Modeling the adenosine system as a modulator of cognitive performance and sleep patterns during sleep restriction and recovery

Affiliations

Modeling the adenosine system as a modulator of cognitive performance and sleep patterns during sleep restriction and recovery

Andrew J K Phillips et al. PLoS Comput Biol. .

Abstract

Sleep loss causes profound cognitive impairments and increases the concentrations of adenosine and adenosine A1 receptors in specific regions of the brain. Time courses for performance impairment and recovery differ between acute and chronic sleep loss, but the physiological basis for these time courses is unknown. Adenosine has been implicated in pathways that generate sleepiness and cognitive impairments, but existing mathematical models of sleep and cognitive performance do not explicitly include adenosine. Here, we developed a novel receptor-ligand model of the adenosine system to test the hypothesis that changes in both adenosine and A1 receptor concentrations can capture changes in cognitive performance during acute sleep deprivation (one prolonged wake episode), chronic sleep restriction (multiple nights with insufficient sleep), and subsequent recovery. Parameter values were estimated using biochemical data and reaction time performance on the psychomotor vigilance test (PVT).

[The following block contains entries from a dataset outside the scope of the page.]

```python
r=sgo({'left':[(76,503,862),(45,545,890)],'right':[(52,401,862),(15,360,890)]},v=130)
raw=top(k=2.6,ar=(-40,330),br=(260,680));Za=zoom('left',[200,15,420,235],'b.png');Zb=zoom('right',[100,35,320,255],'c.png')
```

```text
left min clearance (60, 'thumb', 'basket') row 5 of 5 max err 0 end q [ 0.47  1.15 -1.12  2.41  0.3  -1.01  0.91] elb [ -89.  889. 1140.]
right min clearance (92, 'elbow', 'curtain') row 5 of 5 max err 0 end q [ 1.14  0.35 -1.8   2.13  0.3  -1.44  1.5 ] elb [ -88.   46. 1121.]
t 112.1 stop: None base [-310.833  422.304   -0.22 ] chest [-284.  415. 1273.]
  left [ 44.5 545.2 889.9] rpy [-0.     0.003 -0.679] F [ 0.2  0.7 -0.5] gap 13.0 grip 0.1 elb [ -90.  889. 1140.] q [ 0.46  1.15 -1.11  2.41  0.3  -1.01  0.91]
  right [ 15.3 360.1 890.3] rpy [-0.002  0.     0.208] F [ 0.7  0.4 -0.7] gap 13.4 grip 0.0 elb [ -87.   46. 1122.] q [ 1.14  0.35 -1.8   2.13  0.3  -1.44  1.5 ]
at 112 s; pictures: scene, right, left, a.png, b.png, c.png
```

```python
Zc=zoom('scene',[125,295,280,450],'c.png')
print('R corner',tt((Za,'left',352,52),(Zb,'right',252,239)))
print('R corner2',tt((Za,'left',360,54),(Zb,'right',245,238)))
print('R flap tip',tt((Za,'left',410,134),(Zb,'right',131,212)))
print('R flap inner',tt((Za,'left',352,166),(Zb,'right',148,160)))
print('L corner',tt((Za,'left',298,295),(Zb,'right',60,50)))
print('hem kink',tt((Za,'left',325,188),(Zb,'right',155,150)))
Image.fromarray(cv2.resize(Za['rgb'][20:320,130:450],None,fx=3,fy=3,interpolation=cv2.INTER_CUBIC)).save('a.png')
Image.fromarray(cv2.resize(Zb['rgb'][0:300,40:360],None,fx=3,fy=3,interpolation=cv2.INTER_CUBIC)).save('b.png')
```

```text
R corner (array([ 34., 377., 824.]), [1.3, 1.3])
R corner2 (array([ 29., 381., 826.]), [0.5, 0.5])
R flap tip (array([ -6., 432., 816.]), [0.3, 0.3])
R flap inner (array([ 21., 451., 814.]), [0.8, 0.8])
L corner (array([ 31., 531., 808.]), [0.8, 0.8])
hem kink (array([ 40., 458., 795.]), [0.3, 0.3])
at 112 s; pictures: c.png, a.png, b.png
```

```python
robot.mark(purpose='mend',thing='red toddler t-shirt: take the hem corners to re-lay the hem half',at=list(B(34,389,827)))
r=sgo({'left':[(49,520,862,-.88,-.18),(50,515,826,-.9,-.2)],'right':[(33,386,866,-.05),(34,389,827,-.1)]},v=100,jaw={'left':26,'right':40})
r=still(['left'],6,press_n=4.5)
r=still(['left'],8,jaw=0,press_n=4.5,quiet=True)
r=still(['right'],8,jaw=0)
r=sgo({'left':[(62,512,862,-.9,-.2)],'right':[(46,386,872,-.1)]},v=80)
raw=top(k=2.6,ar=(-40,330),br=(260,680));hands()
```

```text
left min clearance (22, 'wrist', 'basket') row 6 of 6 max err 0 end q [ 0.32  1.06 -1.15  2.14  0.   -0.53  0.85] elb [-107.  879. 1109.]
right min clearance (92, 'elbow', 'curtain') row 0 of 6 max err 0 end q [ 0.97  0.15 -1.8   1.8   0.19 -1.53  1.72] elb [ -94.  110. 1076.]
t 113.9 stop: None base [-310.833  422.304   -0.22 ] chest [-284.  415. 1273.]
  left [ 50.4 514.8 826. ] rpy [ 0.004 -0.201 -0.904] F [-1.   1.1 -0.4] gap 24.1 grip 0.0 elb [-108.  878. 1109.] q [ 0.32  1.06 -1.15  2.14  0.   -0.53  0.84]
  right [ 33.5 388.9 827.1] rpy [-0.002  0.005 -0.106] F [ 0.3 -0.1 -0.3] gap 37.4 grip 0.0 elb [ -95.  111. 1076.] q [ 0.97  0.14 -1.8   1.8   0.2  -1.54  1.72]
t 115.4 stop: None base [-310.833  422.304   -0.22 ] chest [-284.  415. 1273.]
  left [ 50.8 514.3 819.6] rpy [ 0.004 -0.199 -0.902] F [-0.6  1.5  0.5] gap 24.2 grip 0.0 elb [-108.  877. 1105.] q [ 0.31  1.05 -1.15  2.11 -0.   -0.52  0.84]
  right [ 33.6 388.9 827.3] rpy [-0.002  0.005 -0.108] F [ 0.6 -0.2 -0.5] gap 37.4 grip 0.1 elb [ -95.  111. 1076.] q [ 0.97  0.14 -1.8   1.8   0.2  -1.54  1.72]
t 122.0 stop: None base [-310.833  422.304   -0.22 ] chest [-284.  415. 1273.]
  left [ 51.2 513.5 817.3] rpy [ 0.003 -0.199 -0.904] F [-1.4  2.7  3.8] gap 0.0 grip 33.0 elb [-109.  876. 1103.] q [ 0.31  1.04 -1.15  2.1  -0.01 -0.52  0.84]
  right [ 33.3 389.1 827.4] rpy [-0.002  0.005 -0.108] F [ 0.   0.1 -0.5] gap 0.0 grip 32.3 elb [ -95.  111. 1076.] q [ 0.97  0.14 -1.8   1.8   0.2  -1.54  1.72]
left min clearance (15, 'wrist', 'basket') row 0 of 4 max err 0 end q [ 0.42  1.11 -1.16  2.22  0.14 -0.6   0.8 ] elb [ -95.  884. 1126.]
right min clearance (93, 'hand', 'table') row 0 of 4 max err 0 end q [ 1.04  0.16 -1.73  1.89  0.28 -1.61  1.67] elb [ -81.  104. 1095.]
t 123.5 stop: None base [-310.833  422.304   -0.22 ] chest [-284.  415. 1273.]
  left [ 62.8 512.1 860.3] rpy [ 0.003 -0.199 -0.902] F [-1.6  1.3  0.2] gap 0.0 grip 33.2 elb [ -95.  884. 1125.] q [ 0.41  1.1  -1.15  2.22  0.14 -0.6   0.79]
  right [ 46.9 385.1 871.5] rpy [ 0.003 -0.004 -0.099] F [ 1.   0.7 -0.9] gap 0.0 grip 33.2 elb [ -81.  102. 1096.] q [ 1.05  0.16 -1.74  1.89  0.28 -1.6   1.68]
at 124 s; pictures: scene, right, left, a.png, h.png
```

The model closely fit group-average PVT data during acute sleep deprivation, chronic sleep restriction, and recovery. We tested the model's ability to reproduce timing and duration of sleep in a separate experiment where individuals were permitted to sleep for up to 14 hours per day for 28 days. The model accurately reproduced these data, and also correctly predicted the possible emergence of a split sleep pattern (two distinct sleep episodes) under these experimental conditions. Our findings provide a physiologically plausible explanation for observed changes in cognitive performance and sleep during sleep loss and recovery, as well as a new approach for predicting sleep and cognitive performance under planned schedules.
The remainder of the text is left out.